The spinach was wilting in Marcus's refrigerator, dark green leaves turning translucent at the edges, much like whatever had once existed between us. I stood in his kitchen during the storm, watching lightning fracture the sky beyond the floor-to-ceiling windows, each flash illuminating the pool deck outside where we'd first said things we couldn't take back.

"You're still here," Marcus said from the doorway. His hat—that ridiculous fedora he'd started wearing after his promotion—sat crooked on his head. He thought it made him look like a creative director. It made him look like a midlife crisis in felt.

"The spinach," I said, gesturing vaguely toward the refrigerator. "It was organic. From the farmer's market. That weekend we drove upstate and pretended we were people who didn't hate each other."

Thunder shook the glass. Outside, the pool's surface churned in the wind, reflecting each lightning strike in violent bursts of white. We'd conceived his daughter in that pool, drunk on expensive tequila and the mistaken belief that loving someone meant tolerating their absence.

"She asked about you," Marcus said quietly. "Beatrice. At dinner tonight. She wanted to know why you don't come over anymore."

The cruelty of it—him telling me this now, when we'd already signed the papers, when the house was going on the market next week. The spinach had been my contribution to this kitchen. I'd filled his refrigerator with things that required care, attention, timely consumption. He'd filled my bed with his absence.
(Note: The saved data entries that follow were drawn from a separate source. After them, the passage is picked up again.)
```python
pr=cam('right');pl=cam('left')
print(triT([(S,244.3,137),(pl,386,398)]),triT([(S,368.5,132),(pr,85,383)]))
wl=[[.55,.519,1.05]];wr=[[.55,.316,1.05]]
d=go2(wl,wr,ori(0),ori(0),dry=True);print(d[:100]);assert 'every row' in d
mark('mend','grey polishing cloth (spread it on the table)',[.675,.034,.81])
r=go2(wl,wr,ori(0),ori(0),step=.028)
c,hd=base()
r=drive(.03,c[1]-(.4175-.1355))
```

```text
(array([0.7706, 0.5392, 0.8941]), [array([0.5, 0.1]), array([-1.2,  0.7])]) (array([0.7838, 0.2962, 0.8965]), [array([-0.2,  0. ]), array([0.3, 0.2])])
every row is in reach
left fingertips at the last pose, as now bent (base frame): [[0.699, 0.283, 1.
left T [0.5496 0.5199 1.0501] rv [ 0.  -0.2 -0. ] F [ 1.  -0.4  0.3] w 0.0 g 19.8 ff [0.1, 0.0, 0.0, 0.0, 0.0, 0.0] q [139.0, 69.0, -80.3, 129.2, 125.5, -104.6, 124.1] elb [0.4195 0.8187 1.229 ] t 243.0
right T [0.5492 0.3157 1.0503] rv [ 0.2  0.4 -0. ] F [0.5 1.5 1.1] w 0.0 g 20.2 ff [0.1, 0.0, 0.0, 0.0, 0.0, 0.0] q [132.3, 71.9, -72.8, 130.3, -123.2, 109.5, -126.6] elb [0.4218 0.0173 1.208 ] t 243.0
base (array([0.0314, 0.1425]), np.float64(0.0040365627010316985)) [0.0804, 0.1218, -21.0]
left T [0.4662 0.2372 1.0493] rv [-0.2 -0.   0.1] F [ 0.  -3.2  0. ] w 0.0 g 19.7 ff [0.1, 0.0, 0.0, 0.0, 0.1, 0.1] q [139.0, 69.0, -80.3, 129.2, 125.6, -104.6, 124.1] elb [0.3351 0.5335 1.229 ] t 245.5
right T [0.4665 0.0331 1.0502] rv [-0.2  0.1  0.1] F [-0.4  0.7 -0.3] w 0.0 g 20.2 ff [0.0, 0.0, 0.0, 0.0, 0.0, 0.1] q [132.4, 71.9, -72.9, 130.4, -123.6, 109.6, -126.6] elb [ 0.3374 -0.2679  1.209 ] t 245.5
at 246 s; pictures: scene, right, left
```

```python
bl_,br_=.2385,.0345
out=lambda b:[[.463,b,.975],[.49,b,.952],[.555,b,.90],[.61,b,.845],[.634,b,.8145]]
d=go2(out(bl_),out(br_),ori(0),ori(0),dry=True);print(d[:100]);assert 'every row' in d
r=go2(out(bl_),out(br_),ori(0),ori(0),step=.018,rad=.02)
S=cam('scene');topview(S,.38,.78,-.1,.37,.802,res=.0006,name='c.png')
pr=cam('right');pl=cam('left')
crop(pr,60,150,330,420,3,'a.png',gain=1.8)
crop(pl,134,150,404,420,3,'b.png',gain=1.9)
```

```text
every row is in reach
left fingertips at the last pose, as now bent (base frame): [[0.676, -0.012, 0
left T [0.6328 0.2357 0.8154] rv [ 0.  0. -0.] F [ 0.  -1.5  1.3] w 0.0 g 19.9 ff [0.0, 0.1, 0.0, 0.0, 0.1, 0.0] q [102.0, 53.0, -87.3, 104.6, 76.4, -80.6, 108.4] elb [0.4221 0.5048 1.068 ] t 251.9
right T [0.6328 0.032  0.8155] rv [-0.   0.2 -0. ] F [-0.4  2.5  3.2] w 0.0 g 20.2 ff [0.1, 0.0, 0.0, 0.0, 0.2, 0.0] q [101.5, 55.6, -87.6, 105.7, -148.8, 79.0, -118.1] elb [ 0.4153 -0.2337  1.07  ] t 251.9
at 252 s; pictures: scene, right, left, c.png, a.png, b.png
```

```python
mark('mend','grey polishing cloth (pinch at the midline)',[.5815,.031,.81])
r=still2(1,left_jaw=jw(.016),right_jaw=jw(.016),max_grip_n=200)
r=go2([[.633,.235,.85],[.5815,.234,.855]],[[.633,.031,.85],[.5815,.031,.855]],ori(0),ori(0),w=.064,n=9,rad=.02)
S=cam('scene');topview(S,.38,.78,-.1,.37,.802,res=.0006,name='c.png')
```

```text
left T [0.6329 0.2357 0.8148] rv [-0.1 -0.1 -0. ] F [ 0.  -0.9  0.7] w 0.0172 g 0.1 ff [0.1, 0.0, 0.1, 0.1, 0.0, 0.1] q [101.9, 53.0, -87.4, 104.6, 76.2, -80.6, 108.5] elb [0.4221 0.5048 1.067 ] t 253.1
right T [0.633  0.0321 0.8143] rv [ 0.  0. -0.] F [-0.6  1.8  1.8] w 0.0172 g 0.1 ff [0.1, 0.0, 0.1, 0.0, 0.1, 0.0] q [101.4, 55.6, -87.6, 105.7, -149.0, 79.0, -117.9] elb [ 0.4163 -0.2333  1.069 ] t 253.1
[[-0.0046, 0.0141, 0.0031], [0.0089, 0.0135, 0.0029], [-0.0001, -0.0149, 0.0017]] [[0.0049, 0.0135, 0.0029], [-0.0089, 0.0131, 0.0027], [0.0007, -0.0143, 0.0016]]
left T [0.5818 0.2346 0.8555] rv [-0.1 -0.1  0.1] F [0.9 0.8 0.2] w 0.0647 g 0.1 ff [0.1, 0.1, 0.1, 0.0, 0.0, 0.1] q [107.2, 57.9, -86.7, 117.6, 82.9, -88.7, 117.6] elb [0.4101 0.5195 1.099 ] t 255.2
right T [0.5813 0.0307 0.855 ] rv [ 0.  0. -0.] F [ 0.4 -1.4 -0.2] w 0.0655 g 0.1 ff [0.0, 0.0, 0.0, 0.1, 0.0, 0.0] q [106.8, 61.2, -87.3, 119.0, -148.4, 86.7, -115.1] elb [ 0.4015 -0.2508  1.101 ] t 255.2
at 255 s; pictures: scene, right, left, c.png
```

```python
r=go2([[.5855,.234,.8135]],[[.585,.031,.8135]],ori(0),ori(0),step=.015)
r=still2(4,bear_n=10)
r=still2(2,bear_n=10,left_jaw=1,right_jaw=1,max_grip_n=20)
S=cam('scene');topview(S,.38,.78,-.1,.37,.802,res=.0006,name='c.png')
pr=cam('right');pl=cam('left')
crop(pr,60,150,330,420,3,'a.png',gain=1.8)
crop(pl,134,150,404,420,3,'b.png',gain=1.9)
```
"Tell her the spinach died," I said. "Tell her sometimes things just forget how to live."

I walked to the window, watching my reflection ghost over the pool. Another lightning strike, closer this time. The power flickered. In the darkness, I almost reached for him, three years of muscle memory resisting deletion. But the lights surged back on, and there he was: a man in a hat, standing in a kitchen that was never really ours, while the woman he'd actually marry was probably already wondering why he was late.

"Goodbye, Marcus."

The spinach could stay. Let his new wife find it. Let her wonder who bought it, who it was for, what kind of person filled a refrigerator with things that needed so much attention from someone who had so little to give.